在说话的期间,牛还是接二连三从沼泽中冒出来。被牛挤蹭着的年轻巡查发出悲鸣连连后退。
“小、小野木巡查。奇、奇怪……”
“我知道奇怪。我知道,所以要想办法对付这些牛。”
“没、没有办法。”
“什么没有办法……”
怒吼的年长巡查向前绊了一下。踉跄着回去看去,背后有头大黑牛。它湿湿的鼻子正冲着年长巡查伸过去。
“哇啊啊啊!”
年长的巡查拔出了腰上的日本刀。
“随便杀生连后代都会被诅咒的!也对不起祖先大人啊!”
年轻巡查大叫。虽然拔出了日本刀,年长的巡查却颤抖着无法对牛砍下去。在此期间,他被从背后接近的其他牛撞到了背部,巡查向前倒下。日本刀的前端刺到了前面的牛的后蹄。被刺到的牛高声嘶叫,激烈地挣扎起来,因此受到影响的其他牛也兴奋起来。脸色苍白的年长巡查好像再也无法忍耐恐惧了,顺着来时的道路逃了出去。剩下的年轻巡查也慌忙追在后面。
亮一郎茫然看着这一切的发展,在看不到巡查背影的时候才突然清醒,跑到被绑在地上的德马身边,为他解开绳子。
“你没事吧?”
亮一郎用西服袖口擦着被按在地面上而弄脏的德马的面颊。
“不疼吗?”
德马轻轻摇头。
“这些牛是你做的吗?”
德马左右摇头。
“我什么也没有做。虽然我恳求沼神大人救我,但是没有回答。不过这些是我供奉给沼神大人做祭品的牛。为什么现在会跑出来?”
德马好像没有看见他把遗物扔进沼泽。亮一郎回头看去。吐出了二十头牛的沼泽表面现在一个泡沫也没有了,归于一片平静。
“我的母亲就是死在这里啊。”
对不起,德马哭着磕头。亮一郎对着沼泽双手合十后,抱起了地上的男人。
“你养的鬼可以把这些牛带回去吗?”
德马喃喃着:“多半……”
亮一郎紧紧抱住表情困惑的德马。
“……接下来要翻过山去。在到达可以在一起的场所为止,我不会让你逃到任何地方。”
在荞麦店的座位上,原笑着说您开玩笑。
亮一郎虽然重复那不是谎言,他却不肯相信:“如果老师真的帮助德马先生越狱,被巡查追捕的话,怎么还能在这里悠闲地喝酒呢?”
“那个啊……”亮一郎探出身体。
“越过山后,我和德马走到港口,乘坐上前往横滨的蒸汽船。因为俄罗斯的贸易商人想要翻译,所以就以他帮我们出船费为条件,他也答应了。

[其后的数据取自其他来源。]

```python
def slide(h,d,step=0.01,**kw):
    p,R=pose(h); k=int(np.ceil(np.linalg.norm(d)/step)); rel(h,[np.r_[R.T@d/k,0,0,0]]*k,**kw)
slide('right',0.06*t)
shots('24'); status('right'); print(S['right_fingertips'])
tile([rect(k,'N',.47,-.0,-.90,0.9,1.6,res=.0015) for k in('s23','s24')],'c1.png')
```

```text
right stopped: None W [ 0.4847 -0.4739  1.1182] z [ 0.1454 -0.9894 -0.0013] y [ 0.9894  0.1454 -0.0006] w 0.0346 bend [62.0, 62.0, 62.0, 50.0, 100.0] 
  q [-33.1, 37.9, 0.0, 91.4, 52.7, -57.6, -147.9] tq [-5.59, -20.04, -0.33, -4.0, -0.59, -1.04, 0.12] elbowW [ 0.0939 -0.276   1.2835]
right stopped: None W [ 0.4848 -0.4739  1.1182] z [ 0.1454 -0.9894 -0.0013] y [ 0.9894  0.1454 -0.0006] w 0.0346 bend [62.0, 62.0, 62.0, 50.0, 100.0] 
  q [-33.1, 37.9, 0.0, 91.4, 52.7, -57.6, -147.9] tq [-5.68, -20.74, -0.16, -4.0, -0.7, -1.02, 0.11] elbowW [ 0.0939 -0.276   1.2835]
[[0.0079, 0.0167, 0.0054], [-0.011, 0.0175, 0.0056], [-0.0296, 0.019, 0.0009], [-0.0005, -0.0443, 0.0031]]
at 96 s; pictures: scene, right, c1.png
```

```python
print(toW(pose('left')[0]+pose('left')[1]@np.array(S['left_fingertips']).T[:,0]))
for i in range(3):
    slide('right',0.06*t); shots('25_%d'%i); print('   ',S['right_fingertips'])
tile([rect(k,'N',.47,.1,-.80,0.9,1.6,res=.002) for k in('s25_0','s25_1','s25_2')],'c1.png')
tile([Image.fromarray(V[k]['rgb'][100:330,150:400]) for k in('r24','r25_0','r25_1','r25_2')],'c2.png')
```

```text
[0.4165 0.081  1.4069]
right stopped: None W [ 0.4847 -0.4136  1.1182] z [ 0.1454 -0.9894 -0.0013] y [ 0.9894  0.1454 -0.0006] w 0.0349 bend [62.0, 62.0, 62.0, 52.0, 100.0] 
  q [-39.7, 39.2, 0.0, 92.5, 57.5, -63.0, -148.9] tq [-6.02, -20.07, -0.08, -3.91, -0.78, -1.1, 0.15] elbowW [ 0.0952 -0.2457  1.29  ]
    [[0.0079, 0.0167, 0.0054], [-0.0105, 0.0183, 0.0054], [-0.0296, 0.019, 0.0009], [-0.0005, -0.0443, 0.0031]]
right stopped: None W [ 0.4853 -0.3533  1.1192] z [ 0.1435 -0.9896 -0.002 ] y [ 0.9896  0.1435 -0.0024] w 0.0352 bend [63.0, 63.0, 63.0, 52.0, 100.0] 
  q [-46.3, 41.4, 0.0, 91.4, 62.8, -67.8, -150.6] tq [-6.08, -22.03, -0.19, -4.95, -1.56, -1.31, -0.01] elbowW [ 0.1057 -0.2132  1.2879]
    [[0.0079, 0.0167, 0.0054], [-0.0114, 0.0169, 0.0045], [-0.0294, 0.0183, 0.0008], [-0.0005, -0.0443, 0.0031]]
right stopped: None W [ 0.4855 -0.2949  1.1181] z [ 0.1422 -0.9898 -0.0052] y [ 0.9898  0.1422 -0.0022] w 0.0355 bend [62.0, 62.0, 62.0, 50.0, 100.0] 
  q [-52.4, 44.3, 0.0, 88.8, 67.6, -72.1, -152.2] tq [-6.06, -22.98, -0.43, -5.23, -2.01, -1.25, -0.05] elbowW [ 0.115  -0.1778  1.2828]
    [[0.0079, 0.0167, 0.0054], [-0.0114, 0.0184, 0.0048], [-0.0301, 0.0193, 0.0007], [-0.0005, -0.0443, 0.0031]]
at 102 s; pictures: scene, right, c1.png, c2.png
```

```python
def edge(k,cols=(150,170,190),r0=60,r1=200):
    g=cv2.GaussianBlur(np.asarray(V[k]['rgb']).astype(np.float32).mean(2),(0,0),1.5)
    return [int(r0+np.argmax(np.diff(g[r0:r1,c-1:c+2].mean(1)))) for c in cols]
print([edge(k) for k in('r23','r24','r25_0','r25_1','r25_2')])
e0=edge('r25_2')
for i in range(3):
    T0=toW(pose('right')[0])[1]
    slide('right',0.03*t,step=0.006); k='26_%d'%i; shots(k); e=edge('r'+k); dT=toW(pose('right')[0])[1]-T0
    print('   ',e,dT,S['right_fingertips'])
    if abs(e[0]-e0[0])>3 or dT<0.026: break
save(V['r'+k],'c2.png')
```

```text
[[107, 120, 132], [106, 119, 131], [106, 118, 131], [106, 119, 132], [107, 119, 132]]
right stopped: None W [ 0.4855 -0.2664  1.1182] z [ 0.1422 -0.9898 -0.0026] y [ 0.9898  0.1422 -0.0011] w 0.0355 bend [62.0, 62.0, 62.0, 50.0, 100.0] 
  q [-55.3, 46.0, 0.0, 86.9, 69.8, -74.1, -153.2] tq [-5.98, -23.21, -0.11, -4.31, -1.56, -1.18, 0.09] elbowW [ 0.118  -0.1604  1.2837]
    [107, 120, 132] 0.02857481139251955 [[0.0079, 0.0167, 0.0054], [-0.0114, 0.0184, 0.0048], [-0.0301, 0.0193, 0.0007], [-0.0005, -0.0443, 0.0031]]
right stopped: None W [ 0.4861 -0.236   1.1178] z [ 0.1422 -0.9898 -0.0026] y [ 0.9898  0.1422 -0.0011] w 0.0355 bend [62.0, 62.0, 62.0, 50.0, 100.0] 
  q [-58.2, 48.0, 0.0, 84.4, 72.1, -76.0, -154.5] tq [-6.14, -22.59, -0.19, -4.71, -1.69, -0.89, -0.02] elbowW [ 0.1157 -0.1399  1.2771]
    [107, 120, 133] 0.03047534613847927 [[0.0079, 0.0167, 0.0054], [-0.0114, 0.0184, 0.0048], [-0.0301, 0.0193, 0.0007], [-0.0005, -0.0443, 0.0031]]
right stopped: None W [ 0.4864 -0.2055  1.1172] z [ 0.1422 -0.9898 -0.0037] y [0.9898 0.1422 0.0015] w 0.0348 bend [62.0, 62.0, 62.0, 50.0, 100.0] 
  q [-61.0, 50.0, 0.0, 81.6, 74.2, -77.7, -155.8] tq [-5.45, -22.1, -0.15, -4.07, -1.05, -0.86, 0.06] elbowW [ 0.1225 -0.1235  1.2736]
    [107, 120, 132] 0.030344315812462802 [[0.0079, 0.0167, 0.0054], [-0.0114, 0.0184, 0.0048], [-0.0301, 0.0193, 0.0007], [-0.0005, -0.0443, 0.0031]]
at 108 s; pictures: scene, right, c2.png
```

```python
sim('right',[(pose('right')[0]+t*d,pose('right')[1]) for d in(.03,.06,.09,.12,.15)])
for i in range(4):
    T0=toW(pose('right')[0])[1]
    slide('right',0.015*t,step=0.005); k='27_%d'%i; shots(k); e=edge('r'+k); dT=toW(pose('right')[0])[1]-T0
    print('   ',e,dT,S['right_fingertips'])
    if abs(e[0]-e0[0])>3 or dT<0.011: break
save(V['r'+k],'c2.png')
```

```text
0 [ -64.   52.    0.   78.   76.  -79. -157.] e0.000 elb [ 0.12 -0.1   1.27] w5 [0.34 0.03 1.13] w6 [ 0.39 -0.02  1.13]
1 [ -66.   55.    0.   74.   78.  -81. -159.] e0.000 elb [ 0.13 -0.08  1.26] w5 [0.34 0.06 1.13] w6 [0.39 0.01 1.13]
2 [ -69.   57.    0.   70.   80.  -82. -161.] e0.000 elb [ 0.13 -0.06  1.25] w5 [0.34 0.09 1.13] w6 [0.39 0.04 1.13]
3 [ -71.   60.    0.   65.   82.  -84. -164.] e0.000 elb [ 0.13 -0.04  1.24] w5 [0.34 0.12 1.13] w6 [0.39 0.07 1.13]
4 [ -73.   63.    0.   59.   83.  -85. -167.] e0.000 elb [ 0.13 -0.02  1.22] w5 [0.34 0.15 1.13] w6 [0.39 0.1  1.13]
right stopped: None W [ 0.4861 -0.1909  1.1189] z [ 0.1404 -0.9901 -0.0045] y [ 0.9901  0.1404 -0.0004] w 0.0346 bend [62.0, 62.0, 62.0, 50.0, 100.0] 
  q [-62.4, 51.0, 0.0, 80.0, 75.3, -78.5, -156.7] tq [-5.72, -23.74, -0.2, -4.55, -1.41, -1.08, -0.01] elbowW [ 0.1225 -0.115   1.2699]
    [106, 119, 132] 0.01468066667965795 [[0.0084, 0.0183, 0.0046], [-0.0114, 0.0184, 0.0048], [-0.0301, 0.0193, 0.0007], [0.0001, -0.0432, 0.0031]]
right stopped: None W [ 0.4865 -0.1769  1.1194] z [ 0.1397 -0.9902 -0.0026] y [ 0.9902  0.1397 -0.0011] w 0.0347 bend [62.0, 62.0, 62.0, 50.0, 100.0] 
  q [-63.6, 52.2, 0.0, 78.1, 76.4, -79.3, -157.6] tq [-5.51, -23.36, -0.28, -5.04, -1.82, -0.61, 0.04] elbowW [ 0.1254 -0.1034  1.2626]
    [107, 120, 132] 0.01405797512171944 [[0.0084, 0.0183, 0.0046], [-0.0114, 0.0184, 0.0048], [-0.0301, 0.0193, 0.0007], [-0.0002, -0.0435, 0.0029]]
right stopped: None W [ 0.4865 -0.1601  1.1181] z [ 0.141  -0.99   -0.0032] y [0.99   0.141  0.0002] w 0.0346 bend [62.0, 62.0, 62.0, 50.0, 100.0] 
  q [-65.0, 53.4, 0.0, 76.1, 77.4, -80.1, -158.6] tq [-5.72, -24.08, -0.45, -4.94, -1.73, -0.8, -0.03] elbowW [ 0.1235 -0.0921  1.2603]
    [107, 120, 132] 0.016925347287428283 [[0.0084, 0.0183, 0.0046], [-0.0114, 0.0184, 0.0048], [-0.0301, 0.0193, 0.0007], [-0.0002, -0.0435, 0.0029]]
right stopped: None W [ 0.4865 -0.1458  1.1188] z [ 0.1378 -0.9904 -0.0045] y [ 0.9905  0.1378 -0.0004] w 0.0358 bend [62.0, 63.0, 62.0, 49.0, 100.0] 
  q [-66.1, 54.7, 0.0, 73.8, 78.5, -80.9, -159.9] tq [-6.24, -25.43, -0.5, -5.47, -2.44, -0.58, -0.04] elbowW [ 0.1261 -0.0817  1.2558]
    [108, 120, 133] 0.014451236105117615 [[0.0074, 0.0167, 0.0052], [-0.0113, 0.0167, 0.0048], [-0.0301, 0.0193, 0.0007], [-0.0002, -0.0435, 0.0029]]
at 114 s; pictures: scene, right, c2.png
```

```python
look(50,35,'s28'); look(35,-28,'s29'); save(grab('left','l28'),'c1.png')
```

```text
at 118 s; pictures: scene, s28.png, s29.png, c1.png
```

那之后我们回到东京,偷偷来大学看了看,结果收到了叔父的信。知道了那边不再追究德马的罪。因为牛全部自己回到了主人身边,所以好像失去了偷窃的证据。顺带我的事情也被糊弄了过去。不过从警察的角度来看,不但让被捕的罪犯越狱,还因为害怕牛而逃走,这可是一大丑闻。所以一开始就打算当作没有发生过吧。虽然毕竟是没有脸去见乡下的叔父了,但是我还是可以象这样留在大学继续做学问。”
原哭笑不得地说着:“是,是。”
亮一郎因为觉得没趣,一口气喝光了杯子里面剩下的酒。
“啊,老师,下雨了。”
原看着窗玻璃的对面。刚才因为嘈杂而没有注意到,外面已经开始下雨了。
“现在还是小雨,在下大之前回去吧。”
在原催促下,亮一郎无可奈何地站起来。看看怀表,已经过了下午八点。付账之后,他和原一起来到店外。原本以为可以跑回去,但是雨意外地大。
“坐车好吗?”原询问。
亮一郎摇头。“不,跑吧。”
在下定决心打算飞奔到外面的时候,原嘀咕了一声。“奇怪?那不是德马先生吗?”
德马冒着雨,拿着伞走过来。他来到荞麦店前,冲着原说“晚上好”。
“来接老师吗?你怎么知道这里?”
德马微笑。
“听到德马先生说话还是有不可思议的感觉。或者说是还不习惯吧?”
“以前认识我的人经常这么说呢……这个给你。”
德马将合着的伞交给原。
“可是这是给老师的……”
“亮一郎和我是一个方向,一把伞就够了。”
“没关系,你拿走吧。”
亮一郎催促后,原惶恐地拿过伞。在店子和原分手后。亮一郎和德马趟着水缓缓行走起来。
在越狱逃走的期间,德马偷走的二十头牛被送回了主人身边。但是已经过了二十年,其中有几头牛的主人死去或是搬走了。亮一郎把这些牛让给了叔父。牛卖了好价钱,听说叔父夫妻暂时不用为生活发愁了。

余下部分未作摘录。